Now we come to the alternate plan; what would happen if Mr Goodman was in an accident with his girlfriend? well, possibly his half of the condo would go to his parents, although this isn’t explicit in the Will because he talks about “everything else” and not the “residue of the estate”. What would happen if his parents weren’t able to receive their inheritance for whatever reason but his girlfriend was alive and well? As he didn’t name an Executor and with his main beneficiaries predeceasing him, with no alternate, he may just as well have not bothered to write anything down. With no parents, spouse or children, his estate would be shared between any siblings (his girlfriend would of course be cut out of his holographic Will as she is not named as an alternate beneficiary of “everything else”). If his siblings are minors, the inheritance will be held in trust, not administered by a family member, because he didn’t cover that in the Will, but by a court appointed trustee.

I could go on, but a standard Will created at LegalWills has about 15-20 clauses and runs about 5-8 pages. This would be the minimum that any Last Will and Testament should contain to be effective. All “what if” scenarios are covered and all Executor and Trust powers are included. There would even be a section for Guardians for children if required.

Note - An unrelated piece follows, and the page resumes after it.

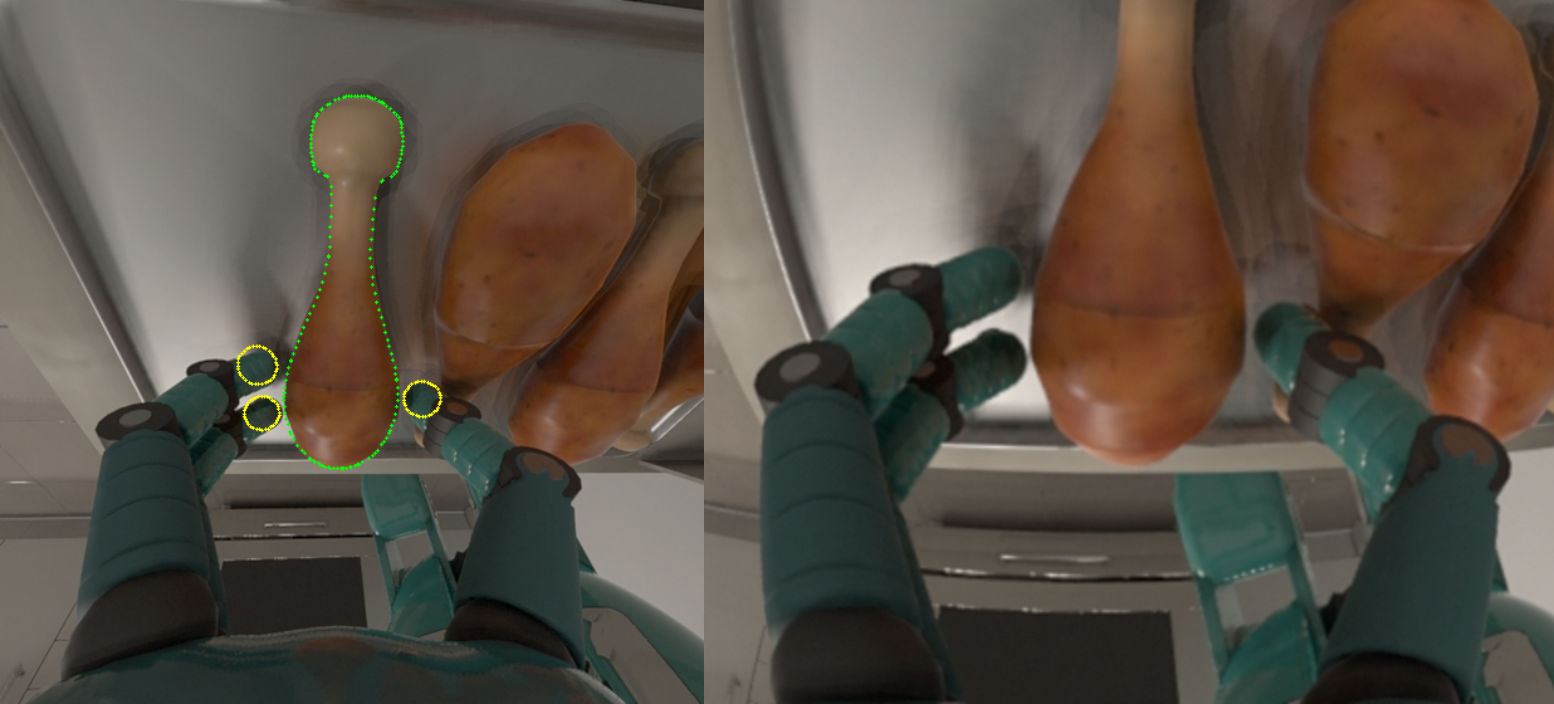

We talk at length on our site on the dangers of writing one’s own Will. We strongly advise against it giving the example of a statement like “divide my estate equally between my cousins and my friend Bill” which can have at least five different interpretations.

This is why I was very surprised to see Moneyville, the Toronto Star and even a Certified Financial Planner recommend a handwritten Will. It is not better that nothing, it is worse. By far the best middle ground for somebody who doesn’t want to pay the $300-$500 for a lawyer is an interactive service like LegalWills.

Oh, and yes, every 30-year-old does need a Will.